…С козырька над входом льет водопад. Проскочить можно лишь с разбега. Только повыше подобрать подрясник и пальто… Бабах!.. Вот это да! Как раз когда я прыгнул на крыльцо, в небе сверкнуло, шарахнуло и раскатилось над городом канонадой. Вот такая ранняя гроза – к чему это? Пора строить ковчег?.. Эх, все равно не успеть!.. Как там у Пушкина?..
И сразу:
В коридоре на полу, привалившись к стене, сидит Лёня. Голова у него забинтована. На ногах без тапок – носки разного цвета.
– Лёня, что случилось?
– Рита… – Он показывает глазами на дверь процедурной, напротив которой сидит.
– Что – Рита?..
– Кровь у нее пошла. Ночью, когда спала. Дина на контроль заходила, увидела…
– А у тебя почему голова опять в бинтах?
– Да фигня. Швы разошлись.
Дверь процедурной открывается, выходит старшая сестра Дина Маратовна. Лёня, цепляясь за стену, встает, делает шаг ей навстречу.
Дина Маратовна бросает на него быстрый взгляд, непонятный для меня, – полный гнева и даже презрения. Потом поворачивается ко мне и говорит:
– Ничего. Купировали. Сейчас в палату отвезем… А ты… – Она упирает палец Лене в грудь. – С тобой мы потом разберемся, сволочь такая…

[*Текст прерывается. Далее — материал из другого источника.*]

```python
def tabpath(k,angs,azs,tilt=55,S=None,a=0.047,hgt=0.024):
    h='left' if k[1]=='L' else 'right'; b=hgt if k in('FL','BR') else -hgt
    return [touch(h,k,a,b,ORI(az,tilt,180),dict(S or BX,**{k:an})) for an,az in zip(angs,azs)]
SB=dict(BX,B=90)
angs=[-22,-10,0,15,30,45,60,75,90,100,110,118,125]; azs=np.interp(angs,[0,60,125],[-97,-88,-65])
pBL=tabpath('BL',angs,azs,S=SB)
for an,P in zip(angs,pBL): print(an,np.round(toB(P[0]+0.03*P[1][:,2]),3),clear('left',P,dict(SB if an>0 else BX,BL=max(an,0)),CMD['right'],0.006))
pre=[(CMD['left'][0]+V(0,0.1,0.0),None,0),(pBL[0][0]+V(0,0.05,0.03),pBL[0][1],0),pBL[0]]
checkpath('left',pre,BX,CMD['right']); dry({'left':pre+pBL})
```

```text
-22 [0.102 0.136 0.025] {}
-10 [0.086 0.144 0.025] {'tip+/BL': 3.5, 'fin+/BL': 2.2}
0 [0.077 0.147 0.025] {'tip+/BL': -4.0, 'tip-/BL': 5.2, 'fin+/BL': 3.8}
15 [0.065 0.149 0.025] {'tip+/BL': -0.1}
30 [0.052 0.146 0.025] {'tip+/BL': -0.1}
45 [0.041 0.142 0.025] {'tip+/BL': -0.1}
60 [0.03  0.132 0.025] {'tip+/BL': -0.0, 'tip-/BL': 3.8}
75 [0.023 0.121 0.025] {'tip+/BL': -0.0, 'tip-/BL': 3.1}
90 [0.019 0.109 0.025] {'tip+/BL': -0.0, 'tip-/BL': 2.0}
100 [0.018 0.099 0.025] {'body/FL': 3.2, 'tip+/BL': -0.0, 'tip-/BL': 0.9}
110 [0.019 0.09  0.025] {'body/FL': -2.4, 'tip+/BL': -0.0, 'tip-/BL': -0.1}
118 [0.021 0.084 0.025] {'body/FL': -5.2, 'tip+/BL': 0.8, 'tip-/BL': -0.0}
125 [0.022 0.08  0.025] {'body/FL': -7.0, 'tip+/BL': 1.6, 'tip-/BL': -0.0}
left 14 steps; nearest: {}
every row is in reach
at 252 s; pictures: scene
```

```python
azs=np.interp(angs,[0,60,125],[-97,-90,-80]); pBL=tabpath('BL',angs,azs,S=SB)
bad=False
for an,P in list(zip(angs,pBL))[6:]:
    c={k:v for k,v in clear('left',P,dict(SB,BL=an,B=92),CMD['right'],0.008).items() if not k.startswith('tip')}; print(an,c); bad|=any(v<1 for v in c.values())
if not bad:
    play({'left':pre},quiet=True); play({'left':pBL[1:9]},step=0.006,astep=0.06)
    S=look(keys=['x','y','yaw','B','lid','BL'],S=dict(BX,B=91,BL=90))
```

Я удивленно смотрю на Дину Маратовну. В первый раз слышу, чтобы здесь так разговаривали с детьми. Дина Маратовна перехватывает мой взгляд и говорит с досадой:
– Глеб Денисович, вы не представляете, что творит этот гад… Цыц! Я все знаю! – поворачивается она опять к Лёне. – Вчера вас с Риткой охрана целый час по крышам и чердакам вылавливала. Приключений захотели? Вот вам приключение! – Она показывает пальцем на дверь процедурной. – Доволен теперь?.. А башку свою дурную ты где опять раскроил?.. Все! Чердак забили, так и знай!.. А увидят тебя на пожарной лестнице еще хоть раз…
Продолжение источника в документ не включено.